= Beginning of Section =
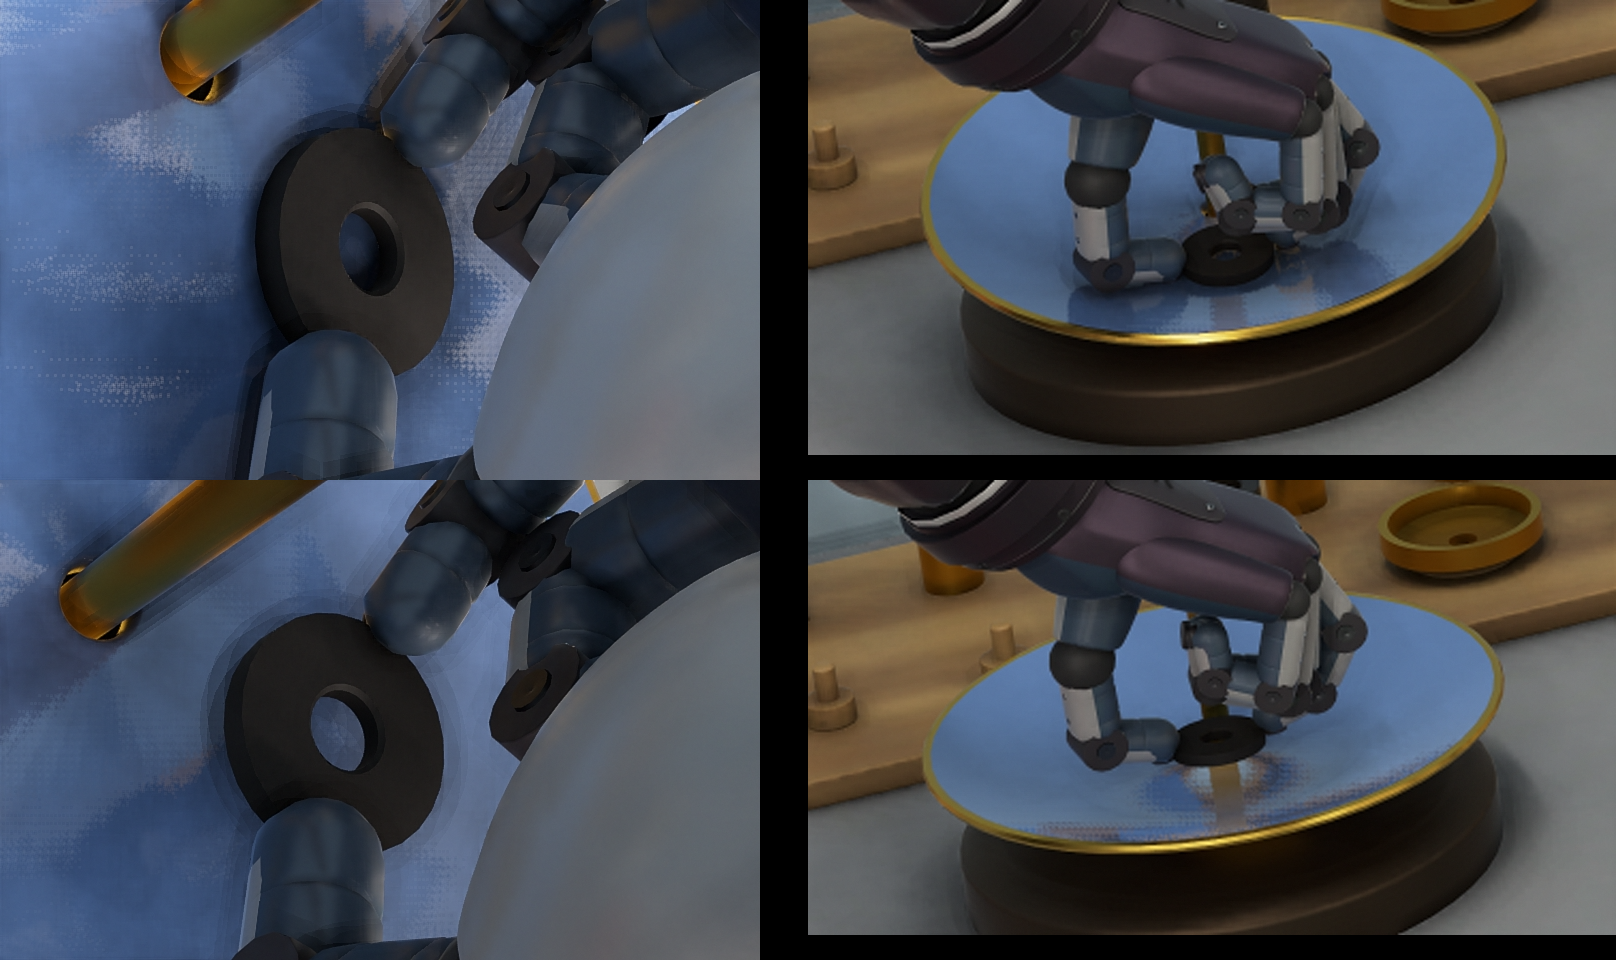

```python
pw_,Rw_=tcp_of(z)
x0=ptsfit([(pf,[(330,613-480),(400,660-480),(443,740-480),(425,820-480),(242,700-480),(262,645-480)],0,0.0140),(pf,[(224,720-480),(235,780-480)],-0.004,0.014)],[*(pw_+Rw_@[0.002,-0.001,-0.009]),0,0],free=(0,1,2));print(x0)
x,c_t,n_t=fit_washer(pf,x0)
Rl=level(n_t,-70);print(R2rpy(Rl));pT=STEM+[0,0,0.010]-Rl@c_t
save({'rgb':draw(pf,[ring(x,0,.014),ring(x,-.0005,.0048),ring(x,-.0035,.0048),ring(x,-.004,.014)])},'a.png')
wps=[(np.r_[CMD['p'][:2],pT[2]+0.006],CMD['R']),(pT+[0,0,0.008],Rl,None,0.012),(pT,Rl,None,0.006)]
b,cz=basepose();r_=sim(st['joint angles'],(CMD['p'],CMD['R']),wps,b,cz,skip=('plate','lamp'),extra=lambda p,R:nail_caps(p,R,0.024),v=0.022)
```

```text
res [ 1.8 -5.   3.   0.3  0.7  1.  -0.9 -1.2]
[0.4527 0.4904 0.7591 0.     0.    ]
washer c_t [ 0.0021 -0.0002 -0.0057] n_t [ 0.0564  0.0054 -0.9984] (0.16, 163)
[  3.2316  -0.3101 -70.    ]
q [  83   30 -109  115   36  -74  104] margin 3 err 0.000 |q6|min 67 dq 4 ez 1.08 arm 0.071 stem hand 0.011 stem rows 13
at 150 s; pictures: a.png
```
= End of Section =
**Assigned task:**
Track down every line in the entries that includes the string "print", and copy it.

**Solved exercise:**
x0=ptsfit([(pf,[(330,613-480),(400,660-480),(443,740-480),(425,820-480),(242,700-480),(262,645-480)],0,0.0140),(pf,[(224,720-480),(235,780-480)],-0.004,0.014)],[*(pw_+Rw_@[0.002,-0.001,-0.009]),0,0],free=(0,1,2));print(x0)
Rl=level(n_t,-70);print(R2rpy(Rl));pT=STEM+[0,0,0.010]-Rl@c_t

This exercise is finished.